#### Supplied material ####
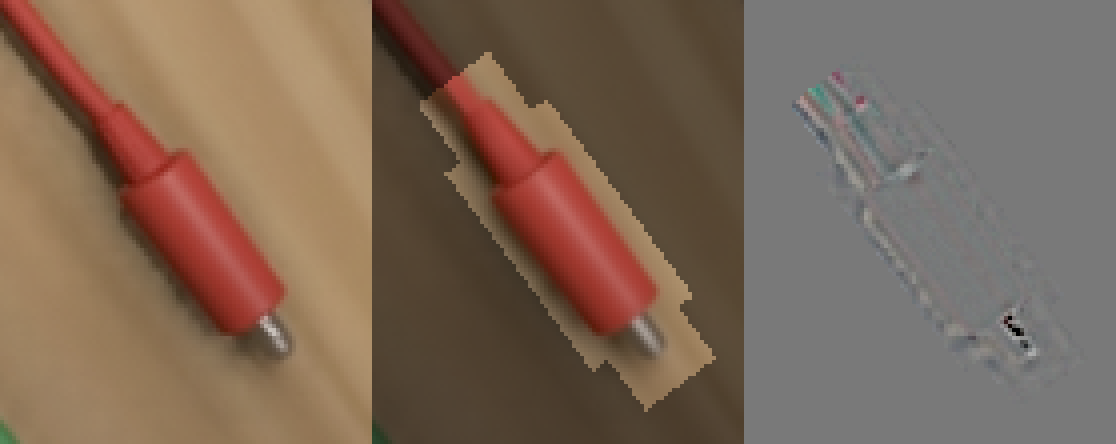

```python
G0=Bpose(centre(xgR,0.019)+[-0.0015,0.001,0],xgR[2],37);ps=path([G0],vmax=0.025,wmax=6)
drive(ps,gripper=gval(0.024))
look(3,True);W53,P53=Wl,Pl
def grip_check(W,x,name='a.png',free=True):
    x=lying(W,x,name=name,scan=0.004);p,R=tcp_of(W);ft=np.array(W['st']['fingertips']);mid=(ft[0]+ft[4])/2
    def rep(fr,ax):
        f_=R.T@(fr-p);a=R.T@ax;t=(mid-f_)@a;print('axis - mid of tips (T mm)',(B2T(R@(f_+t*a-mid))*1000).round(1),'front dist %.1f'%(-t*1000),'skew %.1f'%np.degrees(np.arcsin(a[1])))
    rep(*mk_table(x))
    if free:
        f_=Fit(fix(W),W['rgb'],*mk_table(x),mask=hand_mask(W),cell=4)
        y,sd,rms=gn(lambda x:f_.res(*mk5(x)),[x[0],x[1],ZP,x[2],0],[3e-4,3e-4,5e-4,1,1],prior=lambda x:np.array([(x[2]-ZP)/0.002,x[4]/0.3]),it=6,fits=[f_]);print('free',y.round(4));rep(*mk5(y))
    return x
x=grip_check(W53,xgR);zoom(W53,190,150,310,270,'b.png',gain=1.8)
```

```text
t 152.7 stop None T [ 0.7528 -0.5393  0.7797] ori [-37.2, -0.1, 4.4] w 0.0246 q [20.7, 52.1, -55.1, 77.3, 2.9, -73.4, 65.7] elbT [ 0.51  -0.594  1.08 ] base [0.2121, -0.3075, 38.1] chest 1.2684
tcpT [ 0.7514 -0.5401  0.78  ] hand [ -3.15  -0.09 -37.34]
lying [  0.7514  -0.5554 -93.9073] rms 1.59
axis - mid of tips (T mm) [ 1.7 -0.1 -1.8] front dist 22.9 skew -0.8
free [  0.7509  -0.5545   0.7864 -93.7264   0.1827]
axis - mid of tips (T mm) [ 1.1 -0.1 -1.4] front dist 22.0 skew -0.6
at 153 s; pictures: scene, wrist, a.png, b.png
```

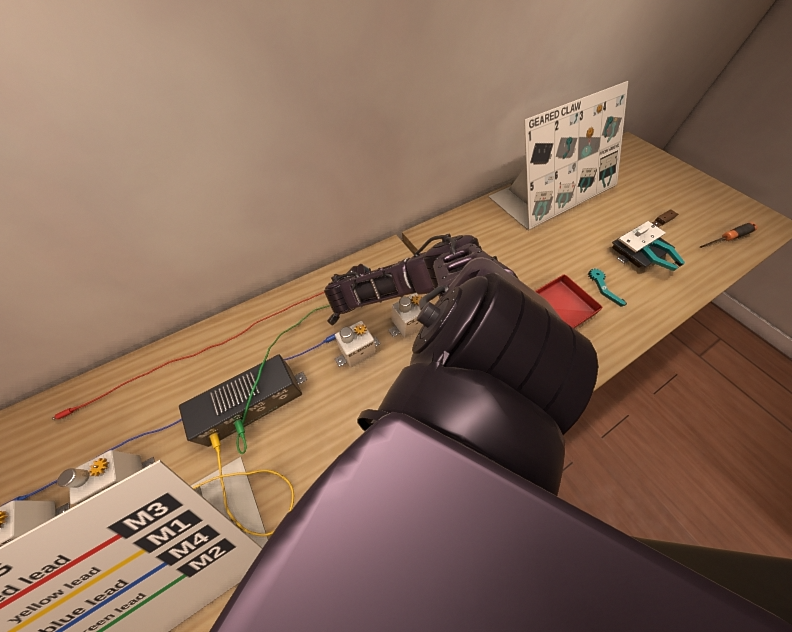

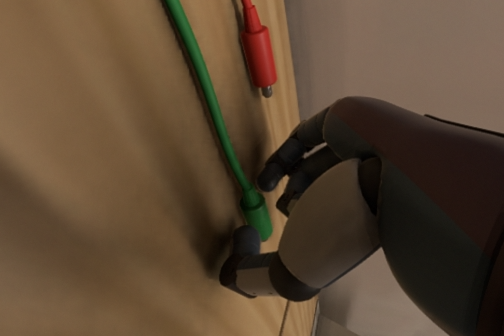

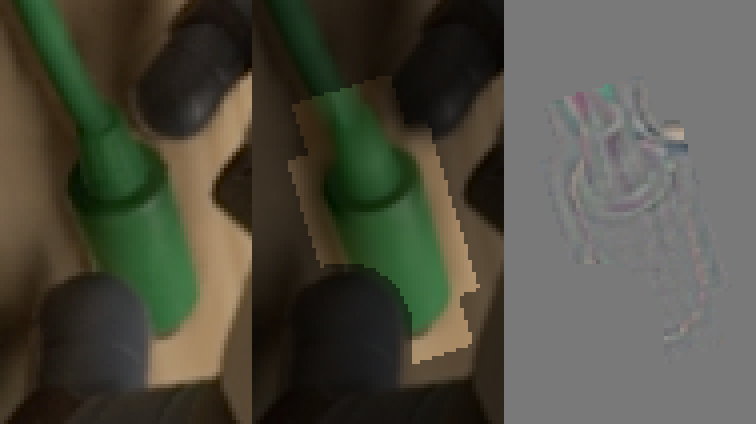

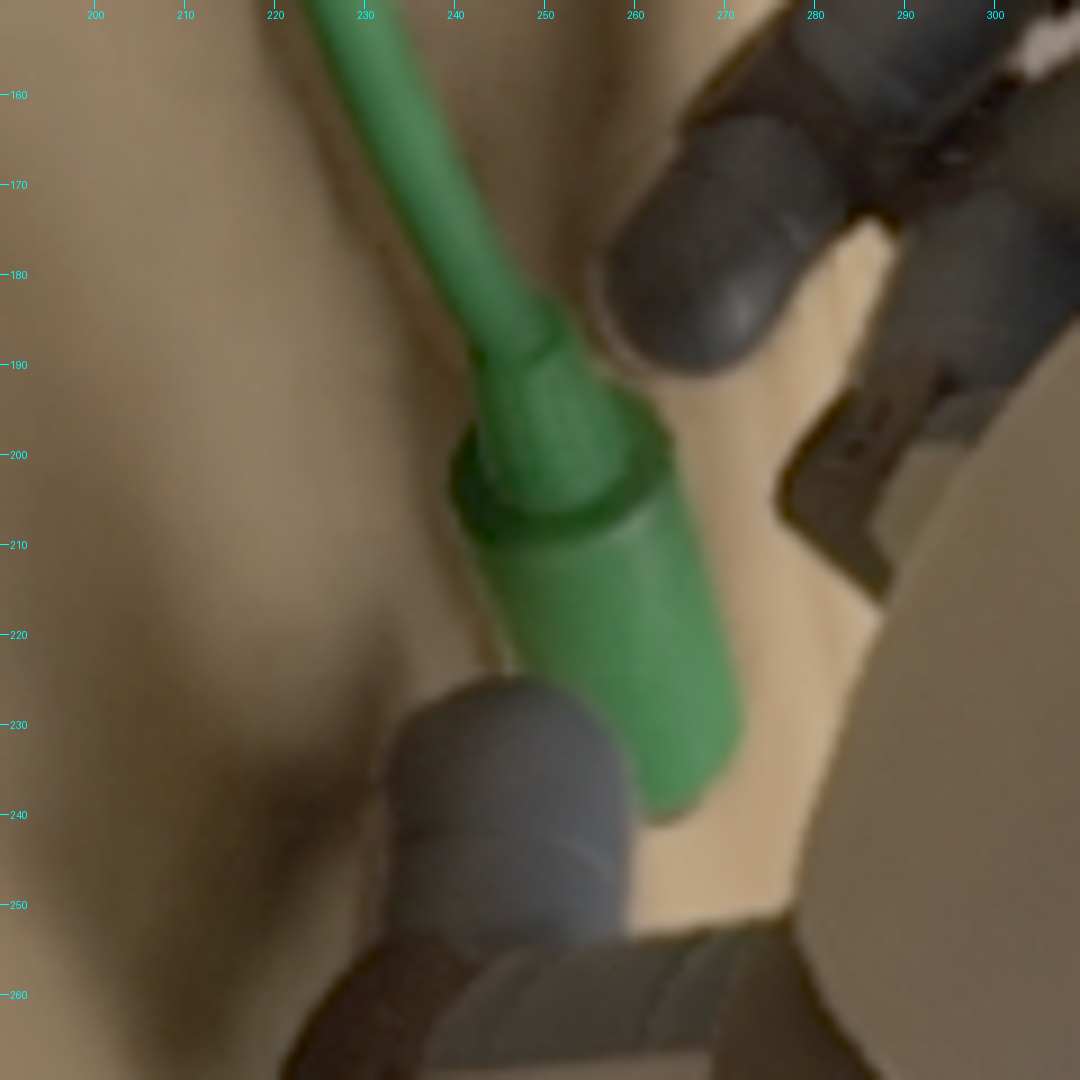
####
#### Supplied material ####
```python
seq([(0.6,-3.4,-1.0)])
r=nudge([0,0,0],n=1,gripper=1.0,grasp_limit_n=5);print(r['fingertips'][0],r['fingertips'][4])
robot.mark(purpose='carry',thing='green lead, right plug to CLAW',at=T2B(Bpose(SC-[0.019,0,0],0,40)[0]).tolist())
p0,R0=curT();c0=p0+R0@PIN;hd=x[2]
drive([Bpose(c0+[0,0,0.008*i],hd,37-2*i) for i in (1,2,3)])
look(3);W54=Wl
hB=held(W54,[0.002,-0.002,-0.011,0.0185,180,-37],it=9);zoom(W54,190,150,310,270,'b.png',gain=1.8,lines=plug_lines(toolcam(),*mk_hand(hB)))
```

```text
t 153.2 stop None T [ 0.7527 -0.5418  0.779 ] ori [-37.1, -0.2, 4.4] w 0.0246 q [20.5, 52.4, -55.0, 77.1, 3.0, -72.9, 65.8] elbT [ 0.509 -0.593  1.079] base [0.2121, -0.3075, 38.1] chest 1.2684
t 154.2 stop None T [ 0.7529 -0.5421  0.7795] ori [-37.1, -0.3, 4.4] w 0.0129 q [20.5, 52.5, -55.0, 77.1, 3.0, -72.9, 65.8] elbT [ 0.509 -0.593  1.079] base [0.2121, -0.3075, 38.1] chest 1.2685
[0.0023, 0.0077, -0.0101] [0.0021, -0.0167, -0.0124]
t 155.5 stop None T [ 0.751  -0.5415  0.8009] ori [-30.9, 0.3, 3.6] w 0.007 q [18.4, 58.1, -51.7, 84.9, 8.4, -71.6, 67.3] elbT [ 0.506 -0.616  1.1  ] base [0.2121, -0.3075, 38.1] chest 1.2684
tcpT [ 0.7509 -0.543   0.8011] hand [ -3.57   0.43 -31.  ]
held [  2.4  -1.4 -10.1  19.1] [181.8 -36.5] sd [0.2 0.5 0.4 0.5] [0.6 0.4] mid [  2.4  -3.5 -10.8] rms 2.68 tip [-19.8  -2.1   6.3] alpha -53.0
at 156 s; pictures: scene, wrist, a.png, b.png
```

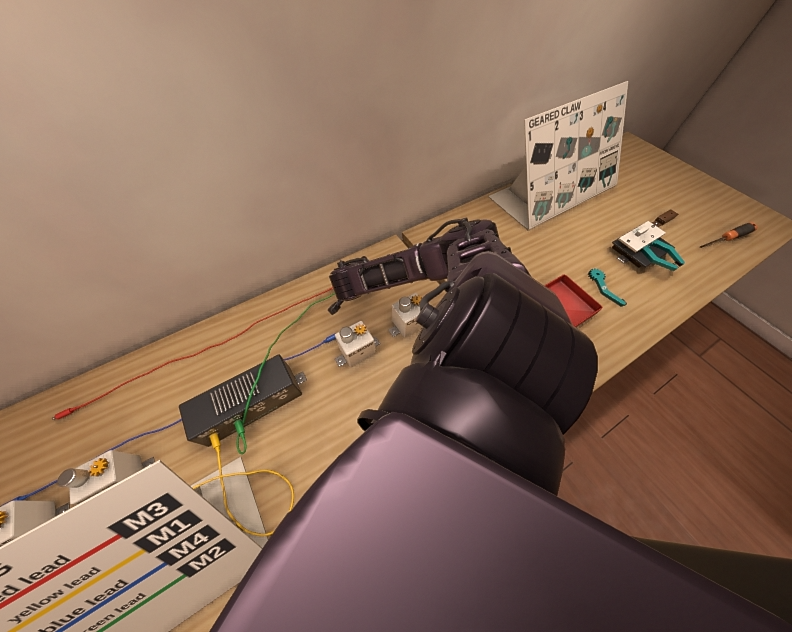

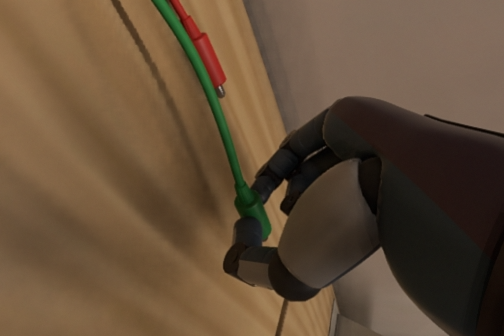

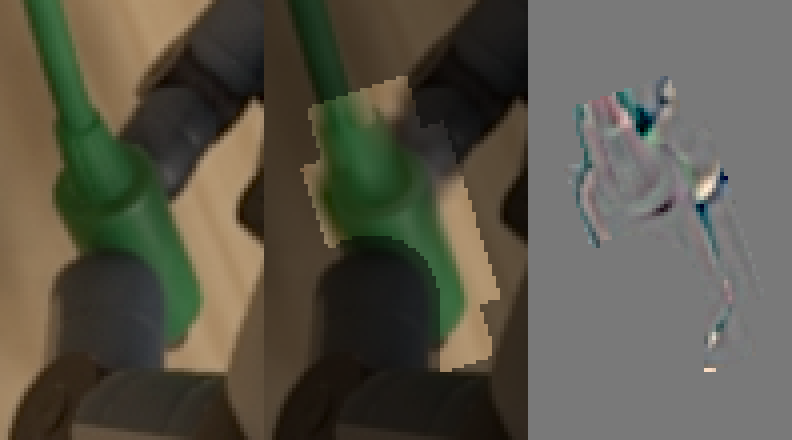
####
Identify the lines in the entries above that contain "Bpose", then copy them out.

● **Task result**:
G0=Bpose(centre(xgR,0.019)+[-0.0015,0.001,0],xgR[2],37);ps=path([G0],vmax=0.025,wmax=6)
robot.mark(purpose='carry',thing='green lead, right plug to CLAW',at=T2B(Bpose(SC-[0.019,0,0],0,40)[0]).tolist())
drive([Bpose(c0+[0,0,0.008*i],hd,37-2*i) for i in (1,2,3)])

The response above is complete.